The NBA season was postponed indefinitely on March 11. In many ways, the NBA’s postponement was a wake-up call to America. It was the exact moment many of us realized the gravitas of the situation. This global pandemic is a momentous time in our lives, perhaps the defining era of our generation. Lives will be irrevocably altered from the coronavirus — those who lived during the Great Depression became notoriously frugal — we just don’t know how quite yet.

But for just a few minutes, I want to focus on the coronavirus’ impact on the NBA season. As events are beginning to be cancelled deeper into the summer, we must start to face the reality: the NBA season is likely over. It’s the right decision from nearly every perspective, yet it just feels so wrong. As much as we want basketball and other sports to return, how can we commit any amount of healthcare professionals to testing athletes, coaches and team personnel when thousands of people are dying?

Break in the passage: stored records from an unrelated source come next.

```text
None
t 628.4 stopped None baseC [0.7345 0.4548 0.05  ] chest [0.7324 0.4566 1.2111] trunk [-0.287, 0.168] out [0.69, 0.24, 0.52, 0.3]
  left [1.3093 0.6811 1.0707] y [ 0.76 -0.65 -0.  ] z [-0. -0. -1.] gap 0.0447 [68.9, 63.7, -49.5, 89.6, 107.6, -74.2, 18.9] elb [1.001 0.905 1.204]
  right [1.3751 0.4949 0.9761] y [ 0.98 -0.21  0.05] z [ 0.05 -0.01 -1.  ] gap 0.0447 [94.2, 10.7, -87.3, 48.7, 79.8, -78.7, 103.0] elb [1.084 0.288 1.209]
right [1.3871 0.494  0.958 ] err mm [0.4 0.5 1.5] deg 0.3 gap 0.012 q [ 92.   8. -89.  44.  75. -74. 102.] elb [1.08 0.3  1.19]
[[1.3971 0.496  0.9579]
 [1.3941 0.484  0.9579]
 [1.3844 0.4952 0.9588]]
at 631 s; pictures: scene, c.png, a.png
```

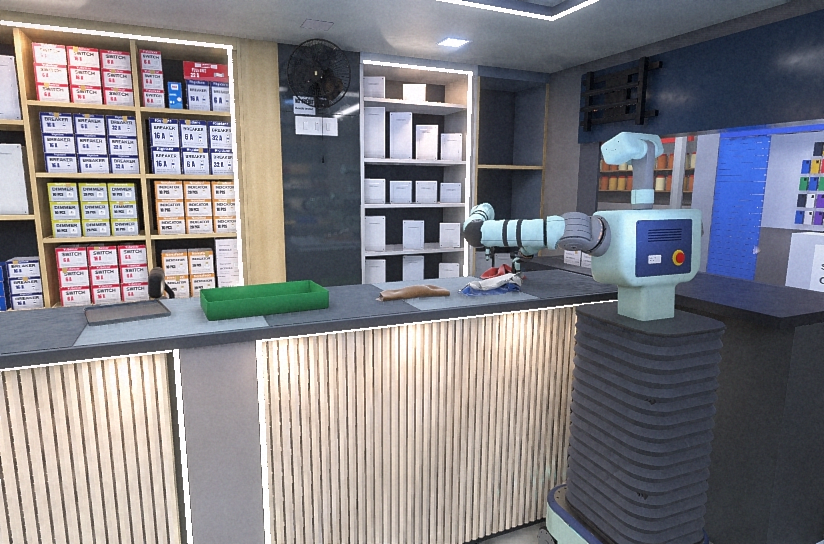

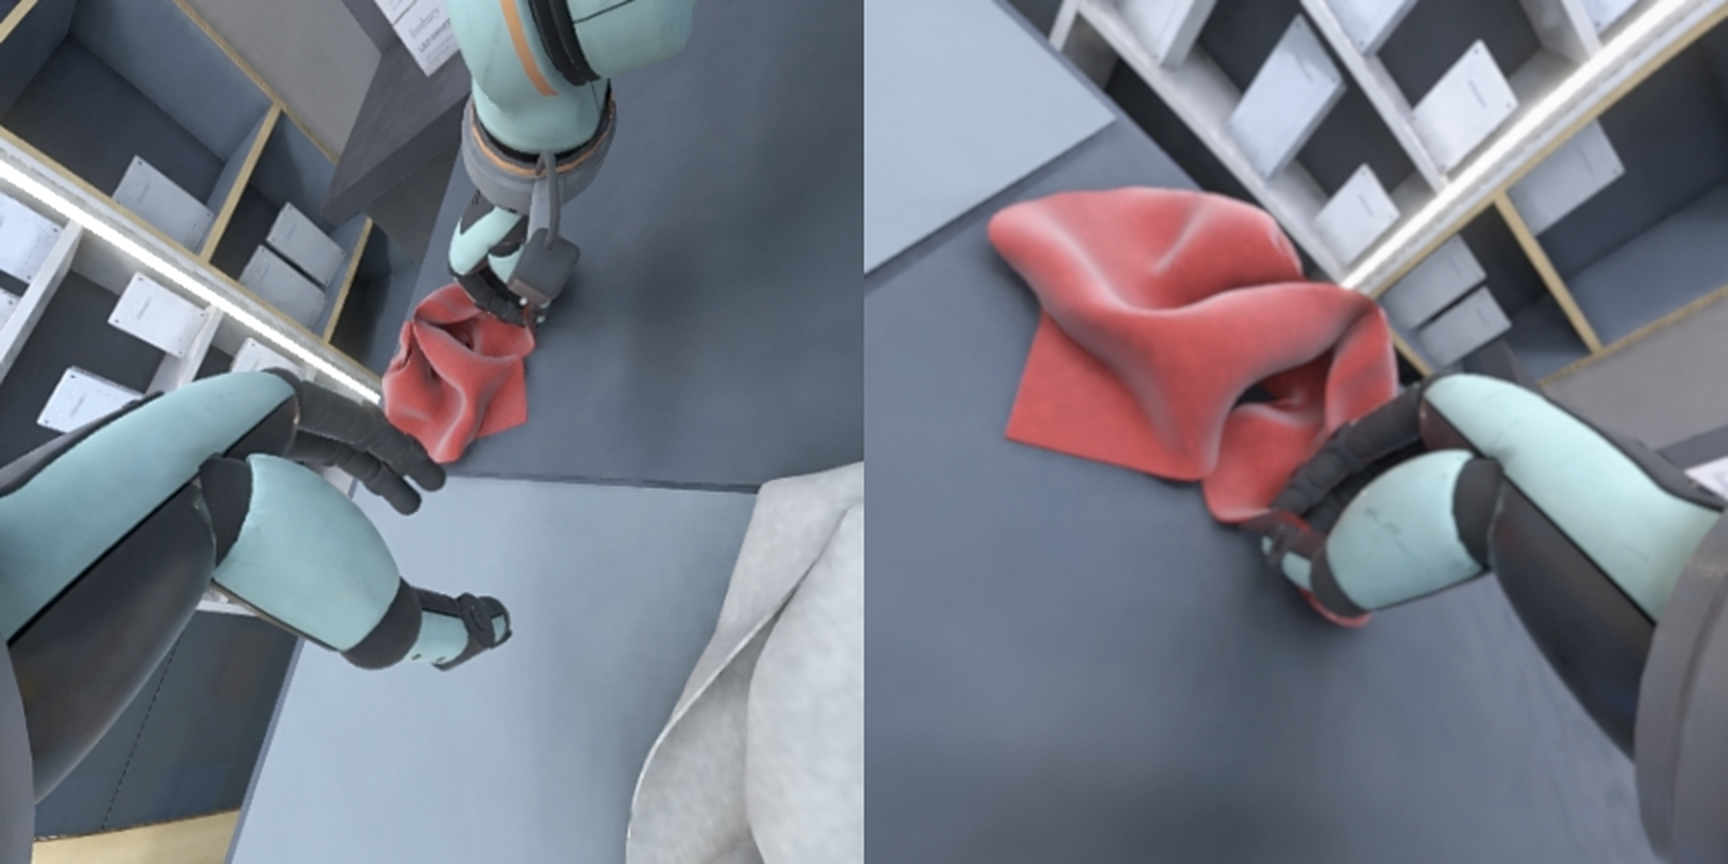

Frankly, this coronavirus’ timing could not have been worse as far as basketball goes. This particular NBA season was the most intriguing in years. The five-year Warriors dynasty was at least on pause. Individuals across the league were having historic seasons, unprecedentedly staving off Father Time, and the kids were, as they say in baseball, were playing. I wanted to take a moment and appreciate the individuals and moments that are on the verge of becoming casualties of the global pandemic.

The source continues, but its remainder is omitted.